‘Dor! Dor! Dor!’ “Kak Tyco… Buka pintunya!” Gue menggedor-gendor pintu rumah sambil memanggil kakak gue yang kurang ajar itu. “Kak Tyco!” Gue kembali memanggilnya, tapi gak ada jawaban juga. Ke mana si ini orang? Gue pun mencoba buka pintunya, ternyata gak dikunci. Lalu gue masuk.
“Kak Tyco… di mana lo? Keluar sini!” Gue teriak-teriak kayak di hutan manggil dia. “Apa sih? Berisik banget lo!” Kak Tyco menjawab gak lama kemudian. “Kurang ajar banget lo! Ninggalin gue sendirian di caffe.

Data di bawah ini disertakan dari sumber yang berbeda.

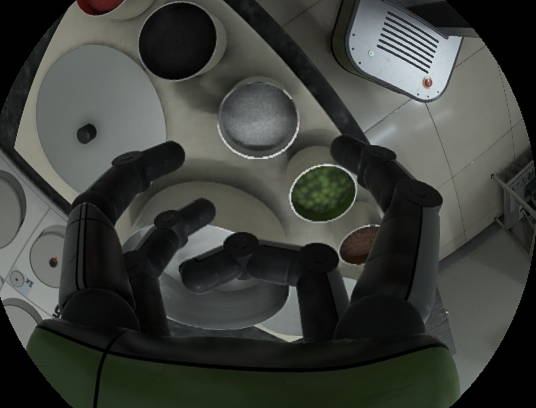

Malah belum dibayar lagi makanan sama minumannya,” “Oh iya, gue lupa kalau ngajak lo ke caffe tadi. Soalnya tadi juga pas di toilet Angel telpon gue kalau dia udah di depan rumah, yaudah gue pulang, deh. Hahaha, sorry ya?” (Btw, Angel itu pacarnya Kak Tyco) “Sorry lo bilang? Gue kaget setengah mati pas pelayan caffe bilang kalau pesenannya belum dibayar. Untung aja gue masih ada duit, kalau gak ada, kan, gue pasti disuruh nyuci piring dulu.” “Hahaha… Pasti lo panik banget tadi?” “Bukan panik lagi gue. Jahat banget lo niggalin adek lo sendirian. Terus tadi di jalan gue dimaki-maki sama orang-orang lagi,” “Dimaki-maki gimana? Lo emang ngapain?” “Udah, ah. Males gue cerita. Pokoknya lo kakak terjahat di dunia, karna udah ngebiarin adek lo yang buta ini sendirian di luar rumah!” “Jadi lo marah sama gue? Sorry, Yo.”
Setelah mendengar ucapan terakhir Kak Tyco itu, gue gak bisa menahan air mata yang sedari tadi pengin keluar. Gue menangis sejadi-jadinya. Gue gak marah sama lo, Kak. Tapi gue marah sama orang-orang yang memperlakukan gue yang gak baik di jalan tadi.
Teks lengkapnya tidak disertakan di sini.